The Mann Foundation gift will fuel a strategic plan for the school that focuses in part on curricular changes that will “ensure the school’s long-standing place at the vanguard of progress in pharmacy and pharmacological sciences,” Papadopoulos said.

“We will continue to transform how students are educated, in all of our degree programs, so they remain prepared to continue pushing forward the frontiers of pharmacy and health care to benefit individuals and communities everywhere,” he added.

Later this year, the school will open a new community pharmacy — its fifth — in South Los Angeles, reaffirming its commitment to alleviating health disparities created by “pharmacy deserts.” This pharmacy will offer chronic disease management as well as health and wellness education.

USC Mann also stands out among peer institutions because its new name was broadened to encompass opportunities for its graduates in the entire spectrum of pharmaceutical discovery and health application, from basic discovery to experimental therapeutics and all the way to clinical trials and implementation and analysis of impact.

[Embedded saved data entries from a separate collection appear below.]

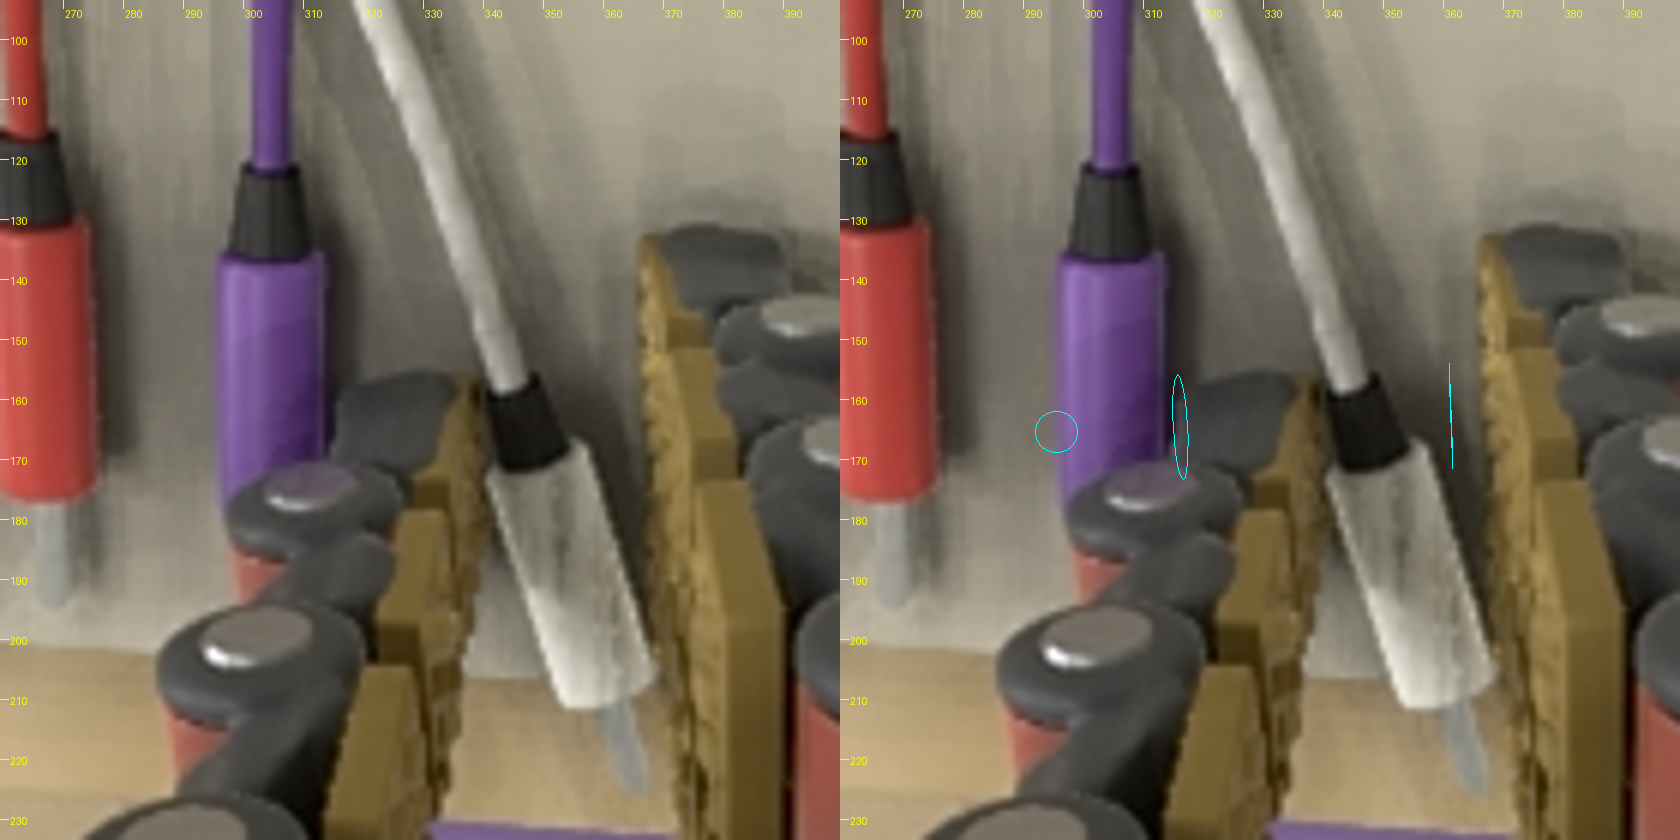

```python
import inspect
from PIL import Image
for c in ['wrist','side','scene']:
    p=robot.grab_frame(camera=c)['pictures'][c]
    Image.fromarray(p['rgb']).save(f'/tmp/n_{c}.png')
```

Students can emerge as innovative entrepreneurs conducting drug research in the pharmaceutical and biomedical fields to develop and test new drug therapies. Some may even launch their own startups, joining a growing and influential biotech sector that now spans the Southern California coastline from L.A. to San Diego.

USC Mann School trains leaders in research, industry and regulation

With more than 20 degree programs, the school also primes its graduates for leadership roles in research, industry and federal regulation. One of Wednesday’s speakers was Renita Moradian, the first student to receive the USC Mann School’s new bachelor’s of science degree in pharmacology and drug development.

The Mann name will continue to flourish through the discoveries generated in the school’s labs and from the future pharmacy leaders we train.

Vassilios Papadopoulos, USC Mann dean

“In 2018, when I first received my bachelor’s degree, I remember feeling very lucky. USC had given me countless opportunities that exceeded every expectation I had as a first-generation immigrant and as a first-generation college student,” said Moradian, who is completing her PharmD. “What I didn’t know at the time is the extent to which I would continue to change and grow while pursuing my doctorate degree here.”

In the early days of USC Mann, the majority of students trained to be community pharmacists, and that is still the case at many pharmacy schools. But today — and for many years now — the school has trained pharmacists, pharmaceutical scientists, medicinal chemists, pharmacologists, drug developers, clinical trialists, economists specializing in drug policy and costs, and regulatory scientists for all potential jobs, not for a specific one, Papadopoulos said.

“As health care needs change, we will have the agility, coupled with the know-how and determination, to pursue innovations that anticipate and are ahead of the curve in meeting those changes,” said Papadopoulos. “The Mann name will continue to flourish through the discoveries generated in the school’s labs and from the future pharmacy leaders we train.”